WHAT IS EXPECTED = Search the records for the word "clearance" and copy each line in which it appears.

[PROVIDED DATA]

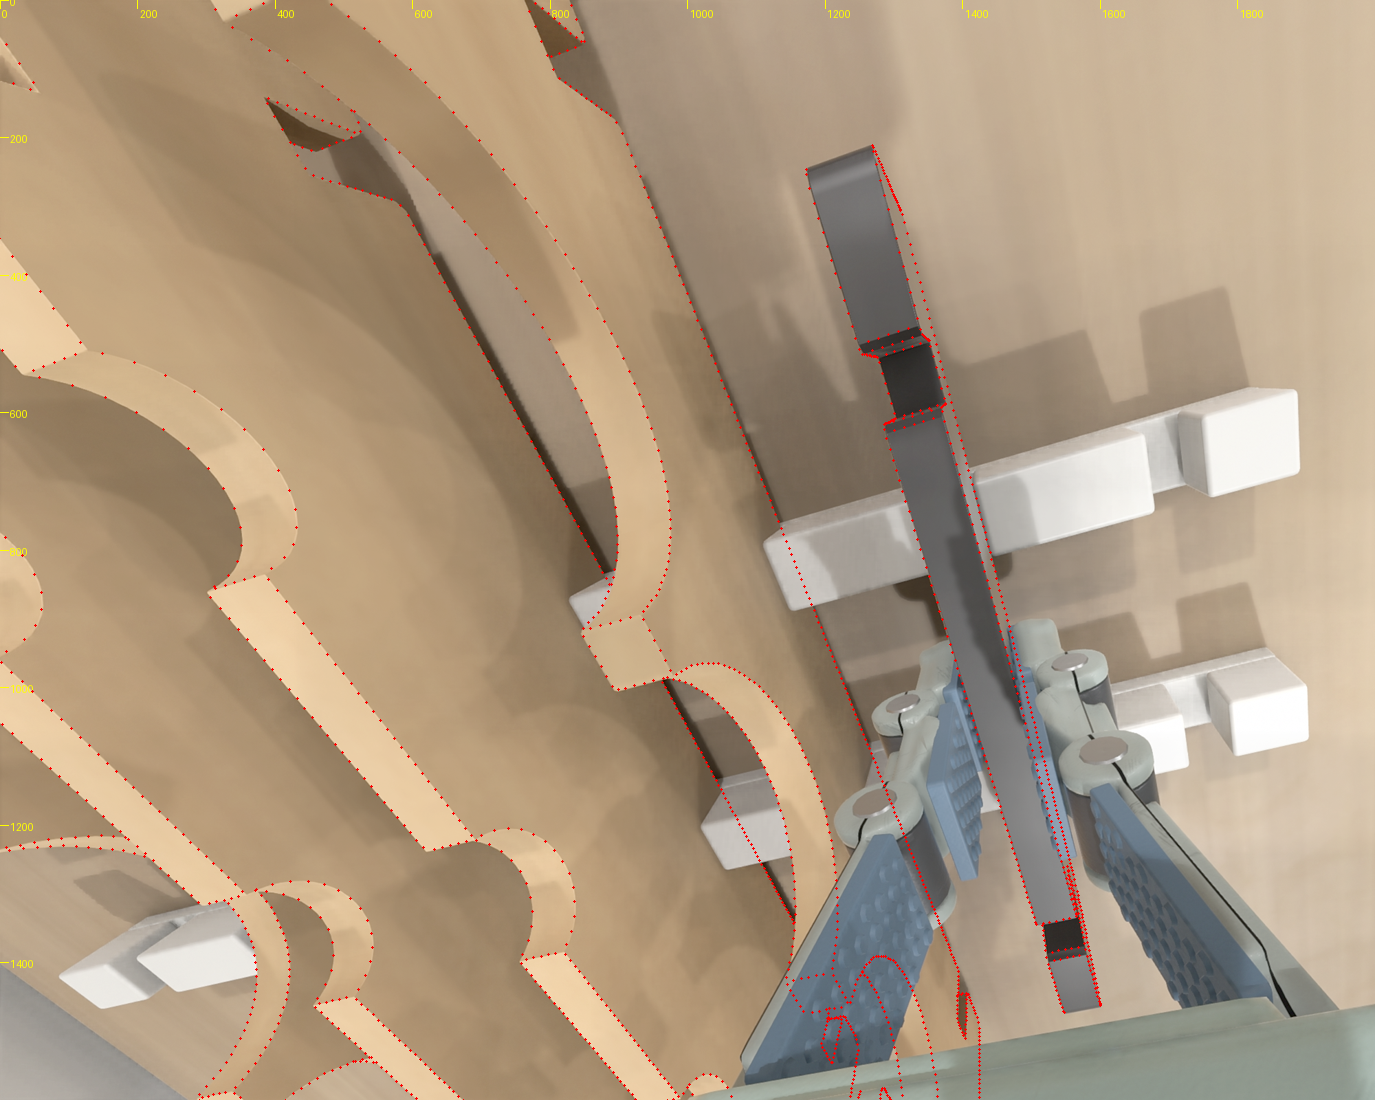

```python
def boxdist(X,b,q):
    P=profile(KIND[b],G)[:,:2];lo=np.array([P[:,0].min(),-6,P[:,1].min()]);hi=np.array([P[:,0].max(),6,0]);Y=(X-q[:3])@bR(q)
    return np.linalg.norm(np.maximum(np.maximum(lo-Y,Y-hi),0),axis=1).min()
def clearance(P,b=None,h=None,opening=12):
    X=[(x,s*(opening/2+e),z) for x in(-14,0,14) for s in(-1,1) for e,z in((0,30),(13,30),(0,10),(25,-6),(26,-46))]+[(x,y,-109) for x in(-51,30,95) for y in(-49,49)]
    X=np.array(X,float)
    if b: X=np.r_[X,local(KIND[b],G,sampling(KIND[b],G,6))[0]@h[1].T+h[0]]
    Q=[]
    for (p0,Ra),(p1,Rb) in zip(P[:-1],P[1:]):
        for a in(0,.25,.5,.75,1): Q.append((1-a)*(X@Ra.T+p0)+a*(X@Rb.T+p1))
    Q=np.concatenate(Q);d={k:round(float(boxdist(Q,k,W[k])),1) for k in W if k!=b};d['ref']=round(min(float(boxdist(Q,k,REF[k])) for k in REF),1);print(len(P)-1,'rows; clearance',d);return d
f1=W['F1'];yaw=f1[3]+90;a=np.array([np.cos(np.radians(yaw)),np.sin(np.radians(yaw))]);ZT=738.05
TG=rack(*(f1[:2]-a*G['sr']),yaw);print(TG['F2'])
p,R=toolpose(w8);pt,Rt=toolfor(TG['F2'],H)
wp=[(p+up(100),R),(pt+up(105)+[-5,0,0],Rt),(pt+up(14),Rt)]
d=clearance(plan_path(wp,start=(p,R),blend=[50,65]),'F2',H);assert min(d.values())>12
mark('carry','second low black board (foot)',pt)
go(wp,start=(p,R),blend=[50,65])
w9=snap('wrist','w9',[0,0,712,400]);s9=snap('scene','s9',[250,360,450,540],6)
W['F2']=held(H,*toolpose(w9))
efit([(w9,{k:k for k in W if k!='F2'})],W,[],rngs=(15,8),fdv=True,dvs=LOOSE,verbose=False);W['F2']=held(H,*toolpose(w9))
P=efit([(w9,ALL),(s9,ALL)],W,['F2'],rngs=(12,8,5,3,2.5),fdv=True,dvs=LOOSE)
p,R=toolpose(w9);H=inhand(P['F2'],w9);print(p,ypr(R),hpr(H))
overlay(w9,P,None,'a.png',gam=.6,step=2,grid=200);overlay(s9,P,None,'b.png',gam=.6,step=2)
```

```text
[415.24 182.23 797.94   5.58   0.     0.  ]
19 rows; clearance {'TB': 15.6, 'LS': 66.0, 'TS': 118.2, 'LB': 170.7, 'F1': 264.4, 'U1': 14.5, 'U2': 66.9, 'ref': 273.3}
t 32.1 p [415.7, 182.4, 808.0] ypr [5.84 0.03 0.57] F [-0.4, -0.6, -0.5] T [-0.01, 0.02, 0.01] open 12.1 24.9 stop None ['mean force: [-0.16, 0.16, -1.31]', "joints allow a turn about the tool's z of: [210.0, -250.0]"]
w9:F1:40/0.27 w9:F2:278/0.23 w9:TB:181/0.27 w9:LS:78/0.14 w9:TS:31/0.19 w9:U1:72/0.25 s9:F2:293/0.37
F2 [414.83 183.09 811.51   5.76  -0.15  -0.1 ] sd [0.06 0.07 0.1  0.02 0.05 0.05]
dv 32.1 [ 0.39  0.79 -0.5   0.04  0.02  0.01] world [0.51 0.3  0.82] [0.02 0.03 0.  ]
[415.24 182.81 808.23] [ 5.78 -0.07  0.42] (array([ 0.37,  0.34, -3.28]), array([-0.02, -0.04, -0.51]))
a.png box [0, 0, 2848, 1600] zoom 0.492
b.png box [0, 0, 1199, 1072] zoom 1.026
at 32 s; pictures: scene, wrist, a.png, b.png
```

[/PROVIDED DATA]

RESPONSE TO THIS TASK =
def clearance(P,b=None,h=None,opening=12):
    Q=np.concatenate(Q);d={k:round(float(boxdist(Q,k,W[k])),1) for k in W if k!=b};d['ref']=round(min(float(boxdist(Q,k,REF[k])) for k in REF),1);print(len(P)-1,'rows; clearance',d);return d
d=clearance(plan_path(wp,start=(p,R),blend=[50,65]),'F2',H);assert min(d.values())>12
19 rows; clearance {'TB': 15.6, 'LS': 66.0, 'TS': 118.2, 'LB': 170.7, 'F1': 264.4, 'U1': 14.5, 'U2': 66.9, 'ref': 273.3}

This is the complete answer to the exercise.